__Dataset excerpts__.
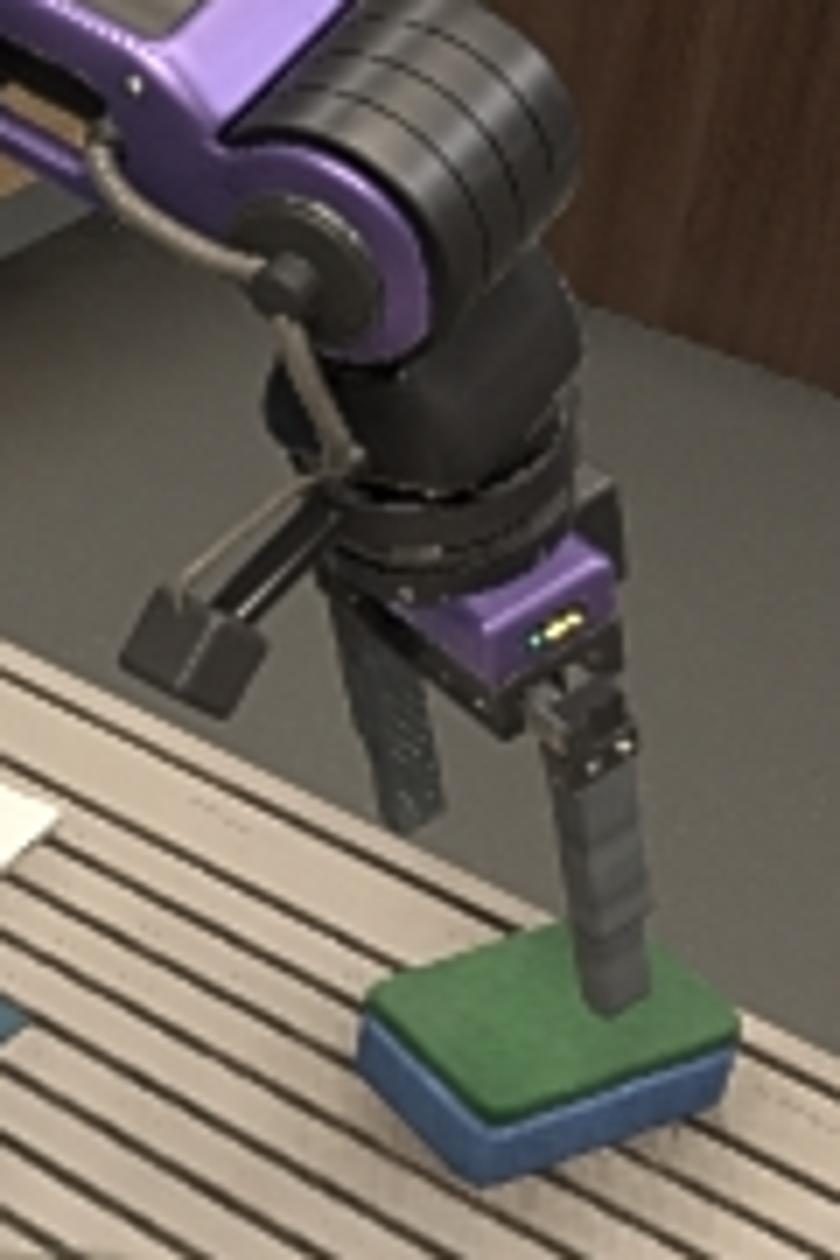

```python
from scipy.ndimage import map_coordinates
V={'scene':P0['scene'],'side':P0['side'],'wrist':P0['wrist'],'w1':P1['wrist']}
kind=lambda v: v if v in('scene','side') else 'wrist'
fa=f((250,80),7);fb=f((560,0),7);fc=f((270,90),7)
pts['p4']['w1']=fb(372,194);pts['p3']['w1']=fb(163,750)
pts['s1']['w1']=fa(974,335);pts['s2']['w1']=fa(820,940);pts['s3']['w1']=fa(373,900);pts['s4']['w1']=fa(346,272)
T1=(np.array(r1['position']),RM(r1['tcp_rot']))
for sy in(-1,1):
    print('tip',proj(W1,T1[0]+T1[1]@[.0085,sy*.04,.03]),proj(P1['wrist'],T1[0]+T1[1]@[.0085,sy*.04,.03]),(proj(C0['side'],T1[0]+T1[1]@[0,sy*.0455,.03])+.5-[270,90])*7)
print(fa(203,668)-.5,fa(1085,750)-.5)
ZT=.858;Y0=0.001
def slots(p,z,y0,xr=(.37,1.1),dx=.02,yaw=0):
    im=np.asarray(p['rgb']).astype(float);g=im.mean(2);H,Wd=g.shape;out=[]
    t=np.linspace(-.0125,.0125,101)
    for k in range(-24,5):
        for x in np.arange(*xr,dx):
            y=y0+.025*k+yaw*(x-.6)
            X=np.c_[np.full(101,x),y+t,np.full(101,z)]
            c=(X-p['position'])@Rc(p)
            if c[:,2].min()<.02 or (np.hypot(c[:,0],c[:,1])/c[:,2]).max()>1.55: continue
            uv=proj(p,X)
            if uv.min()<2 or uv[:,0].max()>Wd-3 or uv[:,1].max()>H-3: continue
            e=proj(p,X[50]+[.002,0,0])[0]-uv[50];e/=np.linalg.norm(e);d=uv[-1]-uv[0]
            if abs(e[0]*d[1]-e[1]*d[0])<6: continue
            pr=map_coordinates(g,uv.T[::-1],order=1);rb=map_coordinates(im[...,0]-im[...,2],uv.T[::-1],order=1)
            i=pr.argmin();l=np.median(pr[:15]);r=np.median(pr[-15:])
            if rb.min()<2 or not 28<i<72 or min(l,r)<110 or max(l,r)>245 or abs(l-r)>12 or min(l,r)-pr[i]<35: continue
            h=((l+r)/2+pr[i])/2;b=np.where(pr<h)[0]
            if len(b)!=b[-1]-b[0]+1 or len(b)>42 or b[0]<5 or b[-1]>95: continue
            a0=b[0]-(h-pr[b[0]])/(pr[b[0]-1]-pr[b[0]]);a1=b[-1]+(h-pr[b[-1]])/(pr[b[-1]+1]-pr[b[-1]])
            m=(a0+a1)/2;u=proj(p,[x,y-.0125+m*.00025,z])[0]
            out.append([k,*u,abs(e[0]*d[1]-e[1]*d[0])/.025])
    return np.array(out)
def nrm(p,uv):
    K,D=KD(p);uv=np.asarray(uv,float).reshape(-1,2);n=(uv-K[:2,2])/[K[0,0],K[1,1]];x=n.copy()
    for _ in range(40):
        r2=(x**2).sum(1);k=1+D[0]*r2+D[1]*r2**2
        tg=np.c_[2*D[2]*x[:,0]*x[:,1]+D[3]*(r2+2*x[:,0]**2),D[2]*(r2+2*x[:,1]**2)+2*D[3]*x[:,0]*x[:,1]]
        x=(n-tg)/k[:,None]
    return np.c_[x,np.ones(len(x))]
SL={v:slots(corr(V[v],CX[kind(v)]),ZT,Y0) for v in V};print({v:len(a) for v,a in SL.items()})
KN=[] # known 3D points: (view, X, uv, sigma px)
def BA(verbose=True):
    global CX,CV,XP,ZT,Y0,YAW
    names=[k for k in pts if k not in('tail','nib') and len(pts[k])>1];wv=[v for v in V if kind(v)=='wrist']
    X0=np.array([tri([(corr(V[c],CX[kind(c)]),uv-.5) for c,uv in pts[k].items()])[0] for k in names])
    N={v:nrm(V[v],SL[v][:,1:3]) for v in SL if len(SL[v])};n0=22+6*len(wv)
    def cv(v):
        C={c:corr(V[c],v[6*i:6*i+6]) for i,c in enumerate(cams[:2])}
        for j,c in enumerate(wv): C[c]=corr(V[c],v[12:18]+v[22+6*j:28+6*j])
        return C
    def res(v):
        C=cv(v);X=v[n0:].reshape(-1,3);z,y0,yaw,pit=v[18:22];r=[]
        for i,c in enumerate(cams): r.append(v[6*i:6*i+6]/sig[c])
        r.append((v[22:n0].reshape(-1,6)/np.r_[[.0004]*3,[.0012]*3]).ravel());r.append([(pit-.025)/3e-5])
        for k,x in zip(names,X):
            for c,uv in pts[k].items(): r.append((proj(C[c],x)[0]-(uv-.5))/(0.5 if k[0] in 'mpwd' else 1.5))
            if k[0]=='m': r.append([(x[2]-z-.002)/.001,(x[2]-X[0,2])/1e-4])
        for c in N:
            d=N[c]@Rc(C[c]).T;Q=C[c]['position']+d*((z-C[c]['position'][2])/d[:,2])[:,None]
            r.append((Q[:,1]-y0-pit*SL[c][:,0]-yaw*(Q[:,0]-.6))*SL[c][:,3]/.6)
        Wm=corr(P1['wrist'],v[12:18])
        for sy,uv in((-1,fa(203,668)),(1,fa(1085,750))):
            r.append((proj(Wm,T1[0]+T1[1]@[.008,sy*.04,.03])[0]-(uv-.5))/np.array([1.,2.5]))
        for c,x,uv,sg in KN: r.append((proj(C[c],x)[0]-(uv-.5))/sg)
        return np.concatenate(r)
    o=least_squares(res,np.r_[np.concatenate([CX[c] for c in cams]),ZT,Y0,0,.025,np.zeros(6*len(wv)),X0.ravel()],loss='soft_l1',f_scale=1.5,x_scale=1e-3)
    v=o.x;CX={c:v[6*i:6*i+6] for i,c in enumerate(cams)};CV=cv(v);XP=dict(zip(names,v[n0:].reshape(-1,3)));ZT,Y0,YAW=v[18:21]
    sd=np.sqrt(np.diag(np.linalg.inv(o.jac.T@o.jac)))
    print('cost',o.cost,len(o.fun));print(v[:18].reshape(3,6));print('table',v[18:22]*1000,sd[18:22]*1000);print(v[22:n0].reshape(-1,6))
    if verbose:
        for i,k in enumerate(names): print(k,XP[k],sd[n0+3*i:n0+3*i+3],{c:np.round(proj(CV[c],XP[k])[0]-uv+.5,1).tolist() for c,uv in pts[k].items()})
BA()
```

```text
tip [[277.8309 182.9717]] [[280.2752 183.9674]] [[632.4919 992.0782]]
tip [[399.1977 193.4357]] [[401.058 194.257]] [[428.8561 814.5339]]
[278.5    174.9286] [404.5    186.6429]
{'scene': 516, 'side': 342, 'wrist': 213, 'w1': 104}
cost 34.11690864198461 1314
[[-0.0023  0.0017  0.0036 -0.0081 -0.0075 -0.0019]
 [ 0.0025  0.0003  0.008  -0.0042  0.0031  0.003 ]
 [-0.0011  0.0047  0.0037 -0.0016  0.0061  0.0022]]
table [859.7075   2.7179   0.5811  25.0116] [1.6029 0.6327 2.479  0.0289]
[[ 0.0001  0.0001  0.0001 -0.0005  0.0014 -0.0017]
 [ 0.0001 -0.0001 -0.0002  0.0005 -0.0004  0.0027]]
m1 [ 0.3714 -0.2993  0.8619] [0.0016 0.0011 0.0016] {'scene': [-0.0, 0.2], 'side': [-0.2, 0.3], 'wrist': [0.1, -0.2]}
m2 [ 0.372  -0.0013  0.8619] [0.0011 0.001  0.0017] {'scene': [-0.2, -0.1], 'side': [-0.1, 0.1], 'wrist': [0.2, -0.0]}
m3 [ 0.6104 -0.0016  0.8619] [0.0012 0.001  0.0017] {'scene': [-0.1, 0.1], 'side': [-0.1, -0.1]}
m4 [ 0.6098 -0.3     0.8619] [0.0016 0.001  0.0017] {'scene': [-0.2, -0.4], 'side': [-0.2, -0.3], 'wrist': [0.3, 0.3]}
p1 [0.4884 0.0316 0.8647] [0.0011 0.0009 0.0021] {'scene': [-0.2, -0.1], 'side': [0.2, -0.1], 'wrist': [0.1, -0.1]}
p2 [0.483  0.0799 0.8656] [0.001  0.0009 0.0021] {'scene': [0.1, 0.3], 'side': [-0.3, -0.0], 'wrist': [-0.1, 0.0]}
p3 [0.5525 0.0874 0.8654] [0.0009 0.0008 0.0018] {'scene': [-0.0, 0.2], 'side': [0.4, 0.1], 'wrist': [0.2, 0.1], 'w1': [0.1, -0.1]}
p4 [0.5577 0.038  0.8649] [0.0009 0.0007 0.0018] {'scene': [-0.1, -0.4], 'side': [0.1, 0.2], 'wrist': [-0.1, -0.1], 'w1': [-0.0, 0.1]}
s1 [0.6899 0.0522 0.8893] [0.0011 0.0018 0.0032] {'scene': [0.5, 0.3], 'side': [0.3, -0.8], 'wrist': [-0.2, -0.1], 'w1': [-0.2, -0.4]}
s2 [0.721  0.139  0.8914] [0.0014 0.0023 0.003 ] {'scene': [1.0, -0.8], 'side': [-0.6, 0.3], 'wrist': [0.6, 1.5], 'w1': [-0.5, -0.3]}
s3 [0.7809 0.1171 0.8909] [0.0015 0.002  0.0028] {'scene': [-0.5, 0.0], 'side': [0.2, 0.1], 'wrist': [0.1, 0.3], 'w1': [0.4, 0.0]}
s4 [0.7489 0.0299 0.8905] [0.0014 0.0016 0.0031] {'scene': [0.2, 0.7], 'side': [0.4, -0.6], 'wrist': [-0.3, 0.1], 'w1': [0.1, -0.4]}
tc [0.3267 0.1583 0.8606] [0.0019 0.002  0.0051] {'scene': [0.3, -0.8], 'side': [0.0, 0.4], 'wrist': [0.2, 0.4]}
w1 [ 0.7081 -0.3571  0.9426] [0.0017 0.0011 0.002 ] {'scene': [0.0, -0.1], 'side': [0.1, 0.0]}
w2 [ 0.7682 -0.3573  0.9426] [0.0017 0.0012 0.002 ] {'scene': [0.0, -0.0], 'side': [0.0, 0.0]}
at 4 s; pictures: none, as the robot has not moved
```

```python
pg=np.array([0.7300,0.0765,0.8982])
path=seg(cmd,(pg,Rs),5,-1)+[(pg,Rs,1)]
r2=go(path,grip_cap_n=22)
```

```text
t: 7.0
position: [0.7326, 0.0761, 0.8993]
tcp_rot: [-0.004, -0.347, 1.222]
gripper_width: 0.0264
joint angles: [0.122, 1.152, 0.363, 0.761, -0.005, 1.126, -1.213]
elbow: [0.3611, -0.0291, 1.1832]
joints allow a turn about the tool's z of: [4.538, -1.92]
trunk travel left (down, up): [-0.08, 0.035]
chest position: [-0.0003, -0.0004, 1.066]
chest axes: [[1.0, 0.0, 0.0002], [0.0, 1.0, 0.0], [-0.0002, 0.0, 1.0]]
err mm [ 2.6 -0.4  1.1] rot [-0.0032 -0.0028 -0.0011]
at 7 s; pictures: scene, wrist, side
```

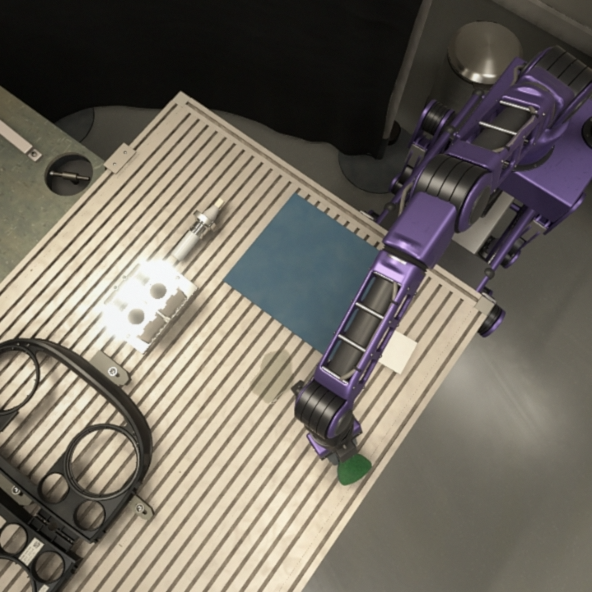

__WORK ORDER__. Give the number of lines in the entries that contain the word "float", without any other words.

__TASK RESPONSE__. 2